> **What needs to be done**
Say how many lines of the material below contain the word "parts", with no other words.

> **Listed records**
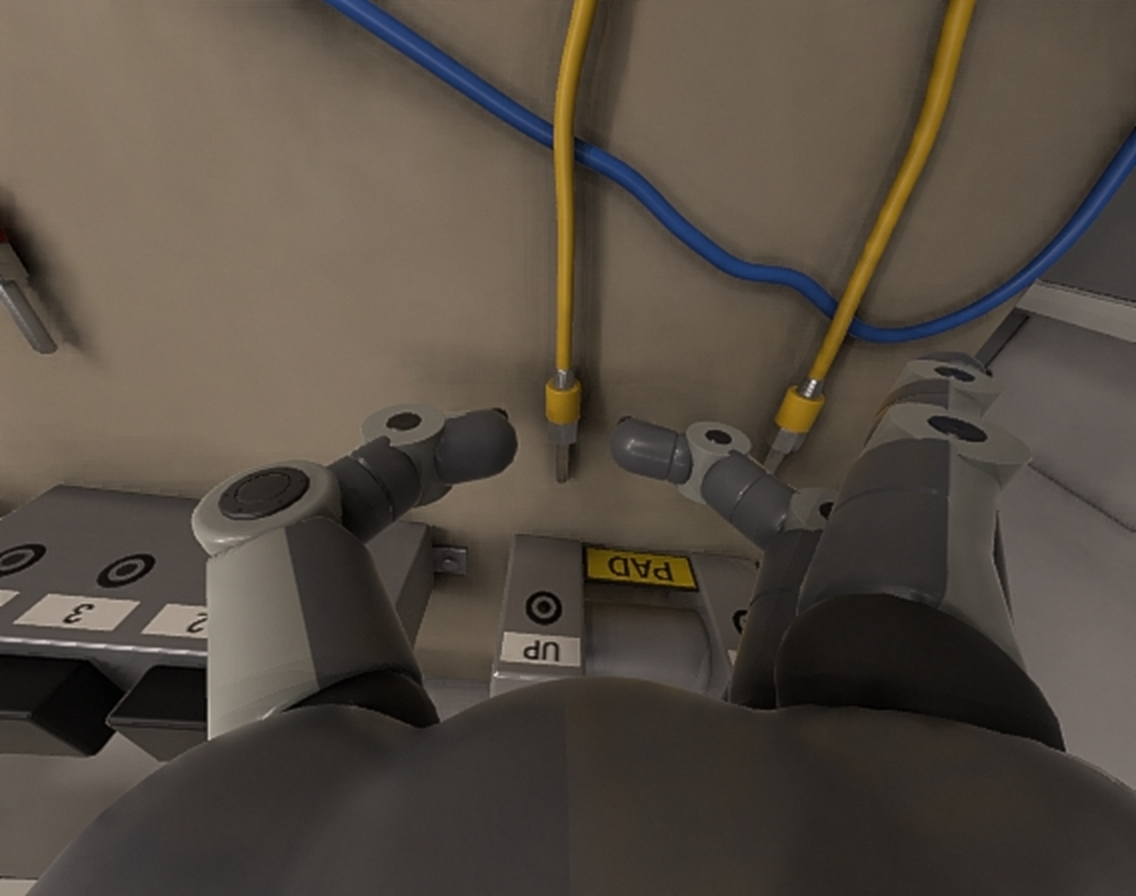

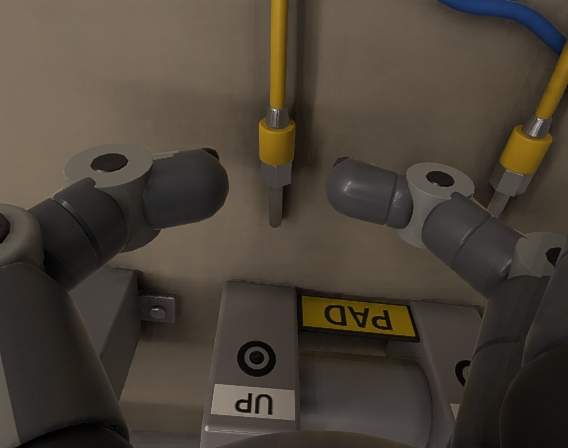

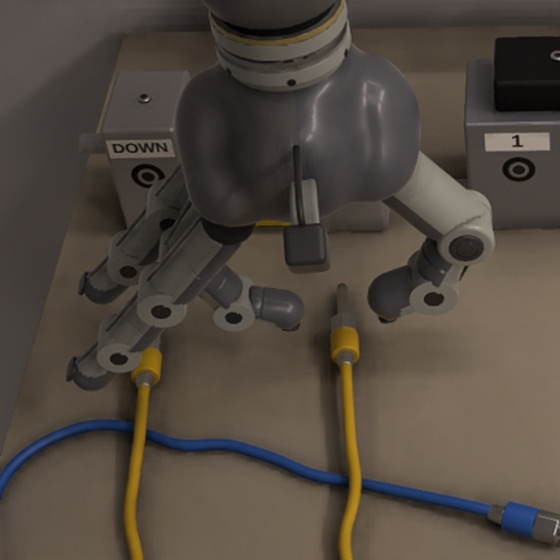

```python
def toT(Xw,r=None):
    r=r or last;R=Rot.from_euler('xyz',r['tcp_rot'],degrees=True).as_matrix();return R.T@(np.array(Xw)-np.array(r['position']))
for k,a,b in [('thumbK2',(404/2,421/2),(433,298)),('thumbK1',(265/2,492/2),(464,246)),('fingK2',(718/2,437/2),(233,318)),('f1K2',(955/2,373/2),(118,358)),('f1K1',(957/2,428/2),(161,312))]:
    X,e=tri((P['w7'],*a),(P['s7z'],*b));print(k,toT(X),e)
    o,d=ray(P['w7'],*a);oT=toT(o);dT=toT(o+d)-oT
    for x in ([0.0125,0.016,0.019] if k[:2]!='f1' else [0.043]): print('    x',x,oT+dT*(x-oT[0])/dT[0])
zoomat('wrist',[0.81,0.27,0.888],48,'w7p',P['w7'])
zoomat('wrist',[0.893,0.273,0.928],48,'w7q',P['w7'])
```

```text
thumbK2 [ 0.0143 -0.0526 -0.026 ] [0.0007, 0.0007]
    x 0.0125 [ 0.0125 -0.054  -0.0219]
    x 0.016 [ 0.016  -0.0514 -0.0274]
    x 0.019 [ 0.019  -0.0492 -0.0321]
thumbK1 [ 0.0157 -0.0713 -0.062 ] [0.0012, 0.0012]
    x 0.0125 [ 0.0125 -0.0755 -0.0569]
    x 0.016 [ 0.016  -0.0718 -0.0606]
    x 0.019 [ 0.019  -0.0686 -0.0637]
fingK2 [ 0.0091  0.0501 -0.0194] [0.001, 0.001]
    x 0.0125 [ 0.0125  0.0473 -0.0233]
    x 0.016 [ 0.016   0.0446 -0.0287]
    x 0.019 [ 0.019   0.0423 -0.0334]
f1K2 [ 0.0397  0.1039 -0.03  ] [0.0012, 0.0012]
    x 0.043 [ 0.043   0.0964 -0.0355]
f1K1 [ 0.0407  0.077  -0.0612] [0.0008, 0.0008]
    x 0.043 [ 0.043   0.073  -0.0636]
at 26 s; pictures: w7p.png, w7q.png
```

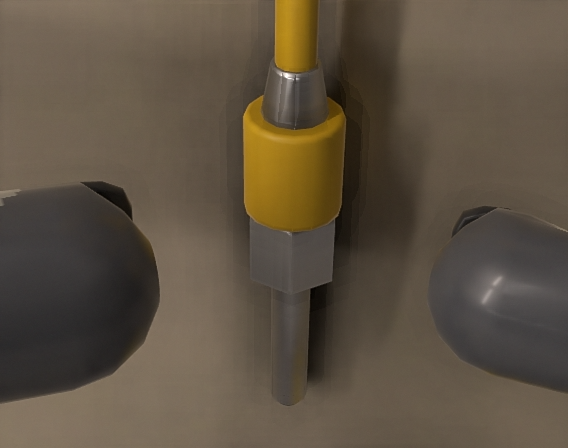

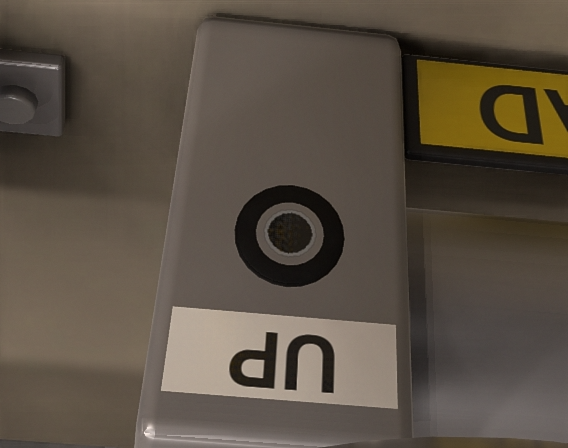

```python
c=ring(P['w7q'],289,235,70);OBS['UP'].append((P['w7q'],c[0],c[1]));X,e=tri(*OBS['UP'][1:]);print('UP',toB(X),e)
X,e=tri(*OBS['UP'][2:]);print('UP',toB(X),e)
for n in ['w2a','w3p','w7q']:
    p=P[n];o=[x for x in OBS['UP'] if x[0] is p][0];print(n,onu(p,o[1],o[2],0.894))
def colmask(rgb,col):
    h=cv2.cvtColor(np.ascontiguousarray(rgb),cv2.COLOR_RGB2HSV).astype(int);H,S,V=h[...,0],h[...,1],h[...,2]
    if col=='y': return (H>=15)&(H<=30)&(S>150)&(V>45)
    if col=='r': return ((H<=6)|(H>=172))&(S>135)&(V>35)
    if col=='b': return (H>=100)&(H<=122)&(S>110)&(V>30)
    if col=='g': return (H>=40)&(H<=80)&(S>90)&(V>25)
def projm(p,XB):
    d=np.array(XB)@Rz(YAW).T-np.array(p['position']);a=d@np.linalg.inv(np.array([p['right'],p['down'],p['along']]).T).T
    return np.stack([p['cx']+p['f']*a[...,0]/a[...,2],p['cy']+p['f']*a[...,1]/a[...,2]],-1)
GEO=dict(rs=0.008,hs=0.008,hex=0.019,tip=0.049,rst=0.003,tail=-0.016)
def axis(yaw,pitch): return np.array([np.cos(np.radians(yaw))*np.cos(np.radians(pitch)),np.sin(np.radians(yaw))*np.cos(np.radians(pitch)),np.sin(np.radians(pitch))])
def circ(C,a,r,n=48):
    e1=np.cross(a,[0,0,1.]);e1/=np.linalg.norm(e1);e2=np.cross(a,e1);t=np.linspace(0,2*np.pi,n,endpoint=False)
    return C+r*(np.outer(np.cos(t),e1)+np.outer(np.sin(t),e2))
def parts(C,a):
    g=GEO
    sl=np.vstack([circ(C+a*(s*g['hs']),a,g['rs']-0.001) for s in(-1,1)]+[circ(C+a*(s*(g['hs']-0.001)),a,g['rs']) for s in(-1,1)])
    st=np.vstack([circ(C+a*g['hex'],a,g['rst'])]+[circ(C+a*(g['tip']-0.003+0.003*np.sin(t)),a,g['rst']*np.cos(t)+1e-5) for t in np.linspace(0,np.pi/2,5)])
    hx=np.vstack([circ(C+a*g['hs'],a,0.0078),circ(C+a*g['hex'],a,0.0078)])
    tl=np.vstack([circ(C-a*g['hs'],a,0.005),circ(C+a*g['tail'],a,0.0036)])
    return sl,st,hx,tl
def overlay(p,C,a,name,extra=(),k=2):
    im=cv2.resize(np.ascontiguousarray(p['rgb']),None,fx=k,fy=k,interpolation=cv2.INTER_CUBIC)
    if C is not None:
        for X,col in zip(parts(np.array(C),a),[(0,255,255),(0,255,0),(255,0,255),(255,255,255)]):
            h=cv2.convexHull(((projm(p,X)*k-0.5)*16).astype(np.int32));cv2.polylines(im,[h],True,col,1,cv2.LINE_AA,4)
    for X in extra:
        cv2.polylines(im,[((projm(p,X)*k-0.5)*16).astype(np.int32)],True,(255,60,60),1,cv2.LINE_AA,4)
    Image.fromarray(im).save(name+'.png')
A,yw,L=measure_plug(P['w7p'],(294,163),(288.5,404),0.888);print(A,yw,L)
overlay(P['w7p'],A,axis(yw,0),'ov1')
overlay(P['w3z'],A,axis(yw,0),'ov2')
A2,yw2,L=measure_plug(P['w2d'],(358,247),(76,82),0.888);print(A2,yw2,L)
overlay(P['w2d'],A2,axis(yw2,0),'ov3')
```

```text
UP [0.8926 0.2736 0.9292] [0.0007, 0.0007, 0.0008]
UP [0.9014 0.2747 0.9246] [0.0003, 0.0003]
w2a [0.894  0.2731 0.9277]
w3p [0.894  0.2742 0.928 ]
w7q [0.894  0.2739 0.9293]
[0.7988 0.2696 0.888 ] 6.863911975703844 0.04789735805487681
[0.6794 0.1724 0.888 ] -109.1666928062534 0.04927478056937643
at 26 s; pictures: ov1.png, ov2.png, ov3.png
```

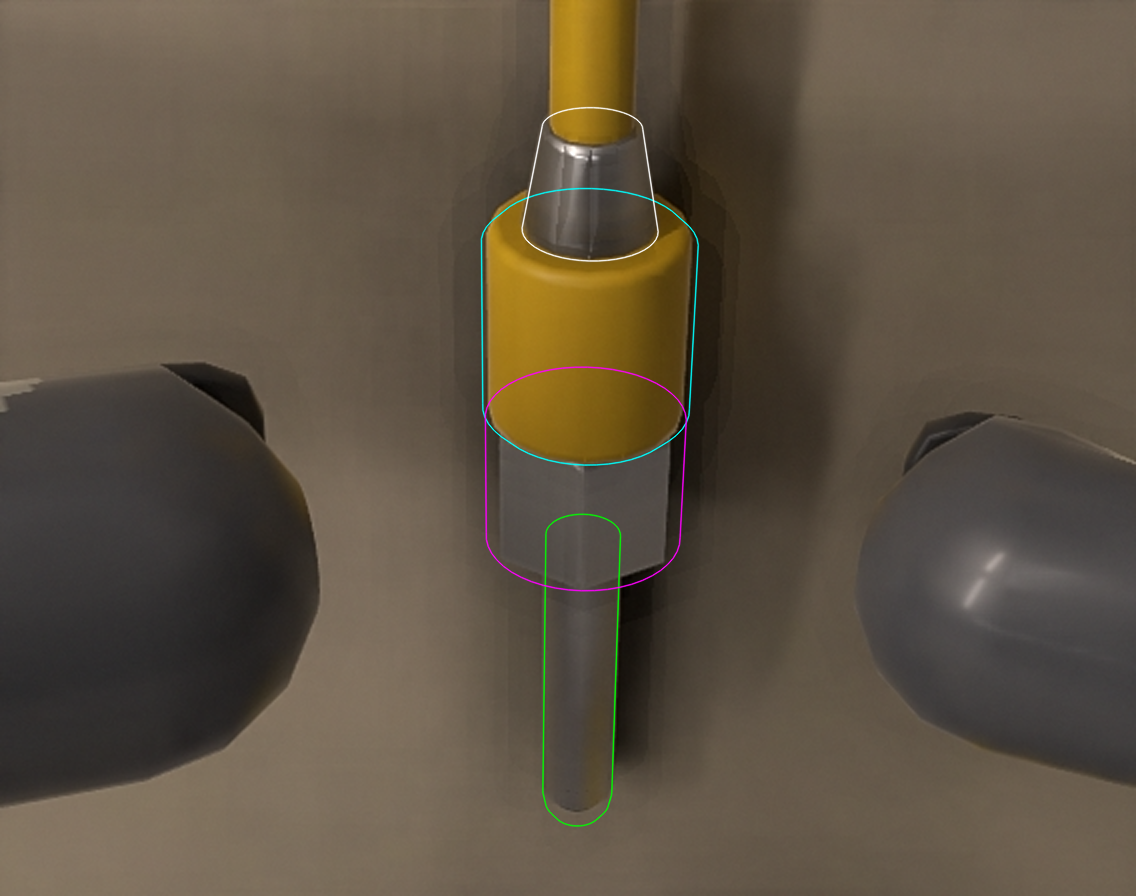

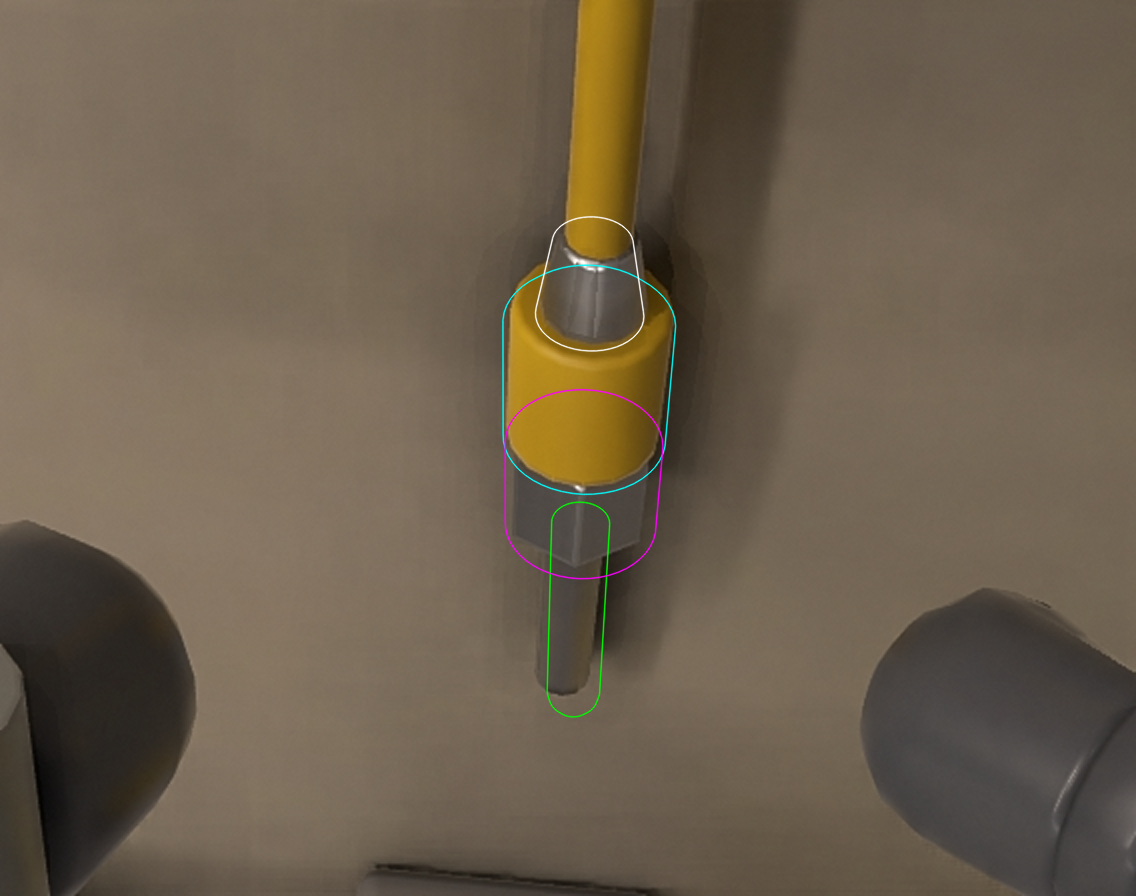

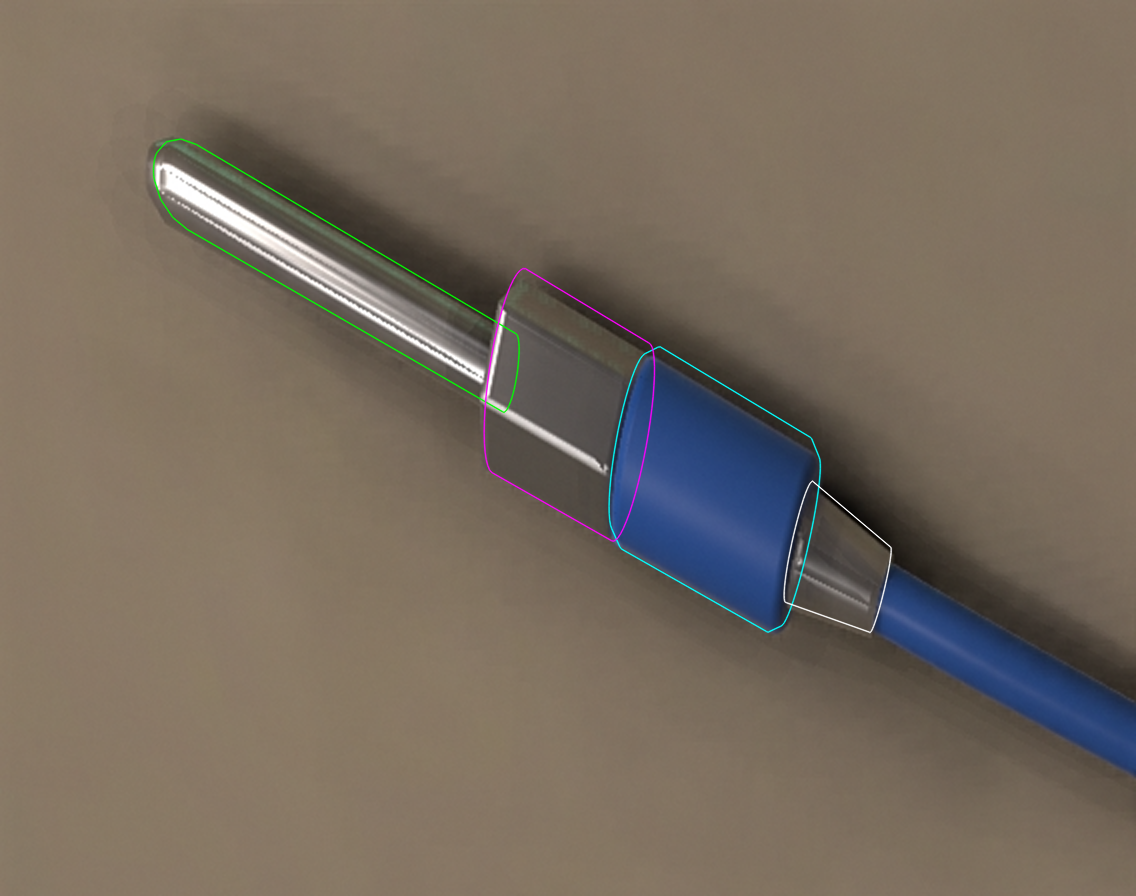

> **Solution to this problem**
2